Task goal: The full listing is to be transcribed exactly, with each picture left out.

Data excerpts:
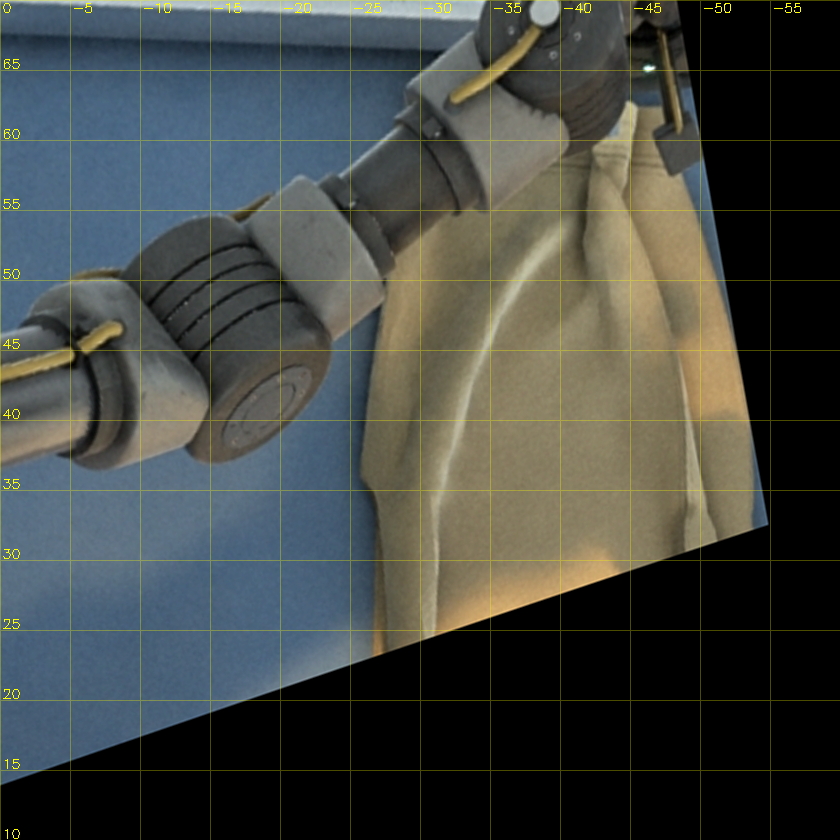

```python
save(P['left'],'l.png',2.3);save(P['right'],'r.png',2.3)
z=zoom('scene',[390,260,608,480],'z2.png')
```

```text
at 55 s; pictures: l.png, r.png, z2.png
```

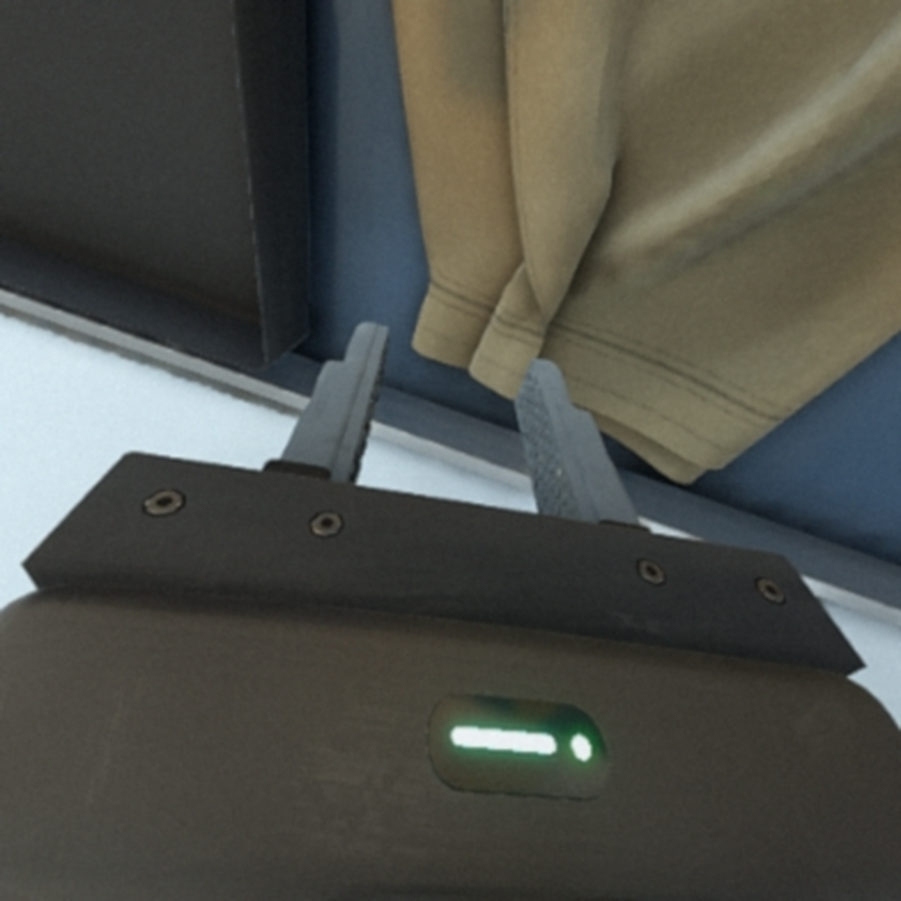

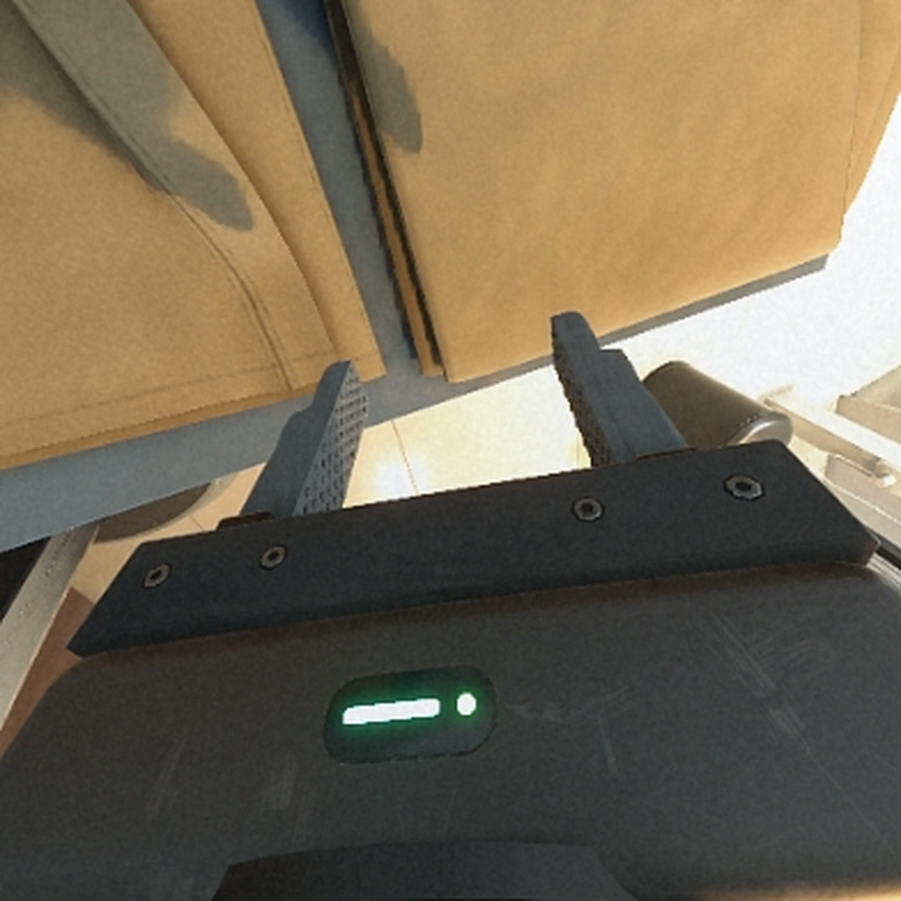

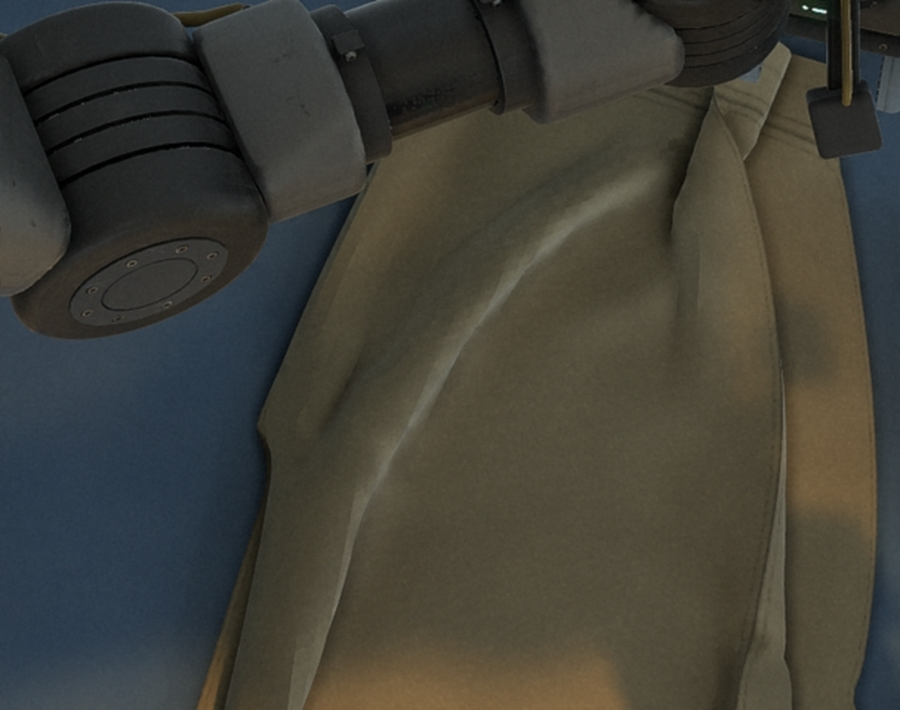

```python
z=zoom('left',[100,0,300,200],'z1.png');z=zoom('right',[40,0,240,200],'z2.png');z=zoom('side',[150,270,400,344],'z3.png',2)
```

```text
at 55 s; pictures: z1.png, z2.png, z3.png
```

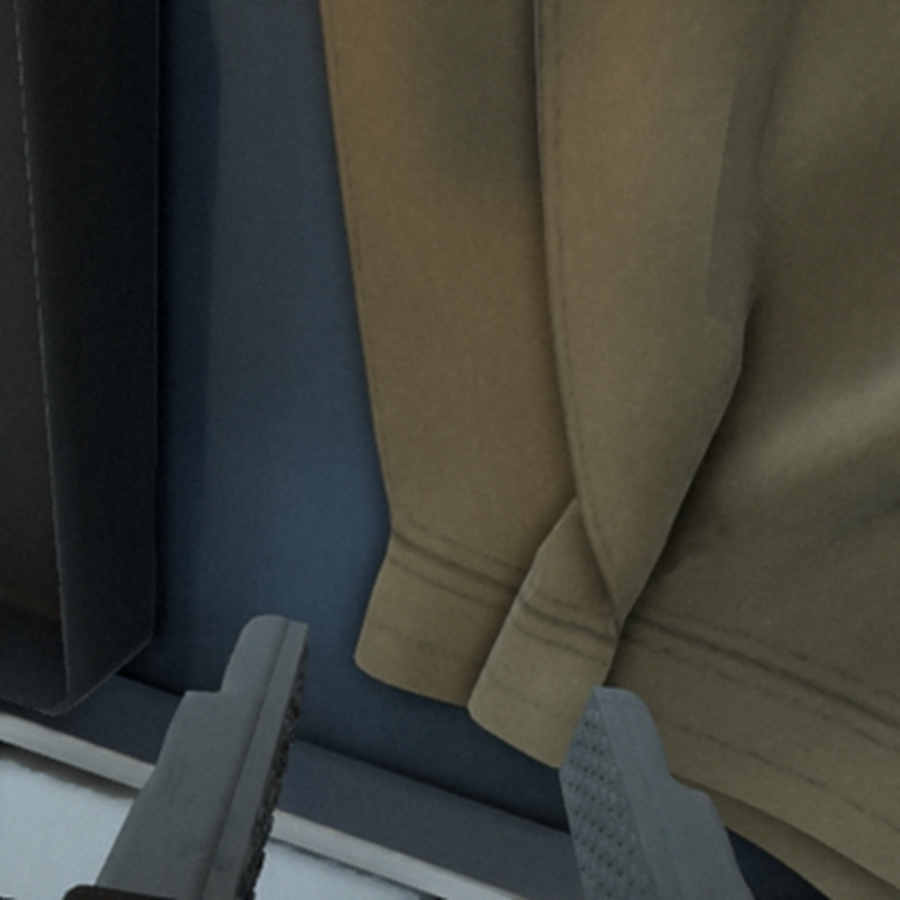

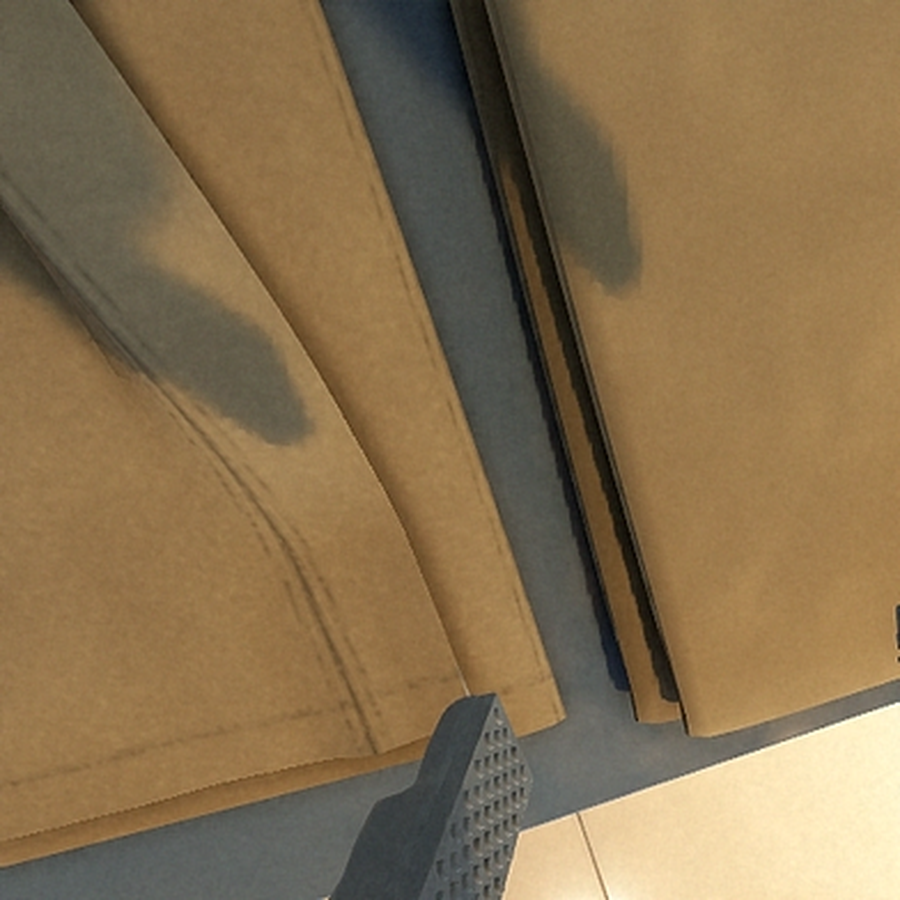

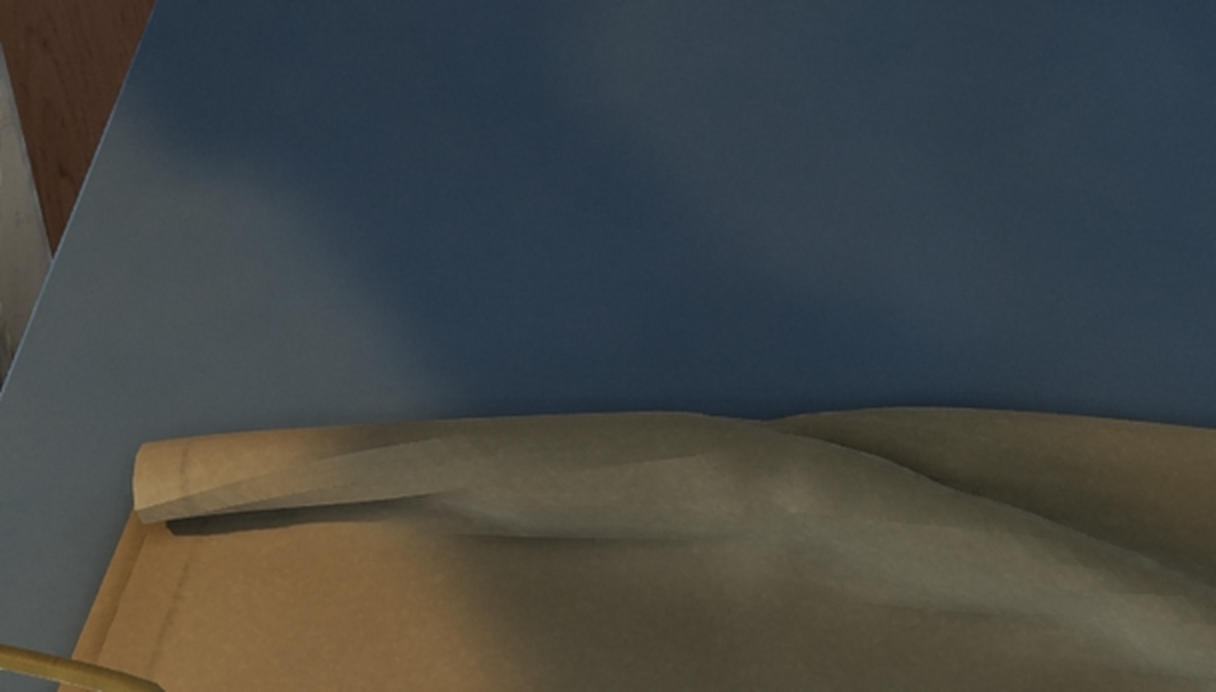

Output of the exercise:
```python
save(P['left'],'l.png',2.3);save(P['right'],'r.png',2.3)
z=zoom('scene',[390,260,608,480],'z2.png')
```

```text
at 55 s; pictures: l.png, r.png, z2.png
```




```python
z=zoom('left',[100,0,300,200],'z1.png');z=zoom('right',[40,0,240,200],'z2.png');z=zoom('side',[150,270,400,344],'z3.png',2)
```

```text
at 55 s; pictures: z1.png, z2.png, z3.png
```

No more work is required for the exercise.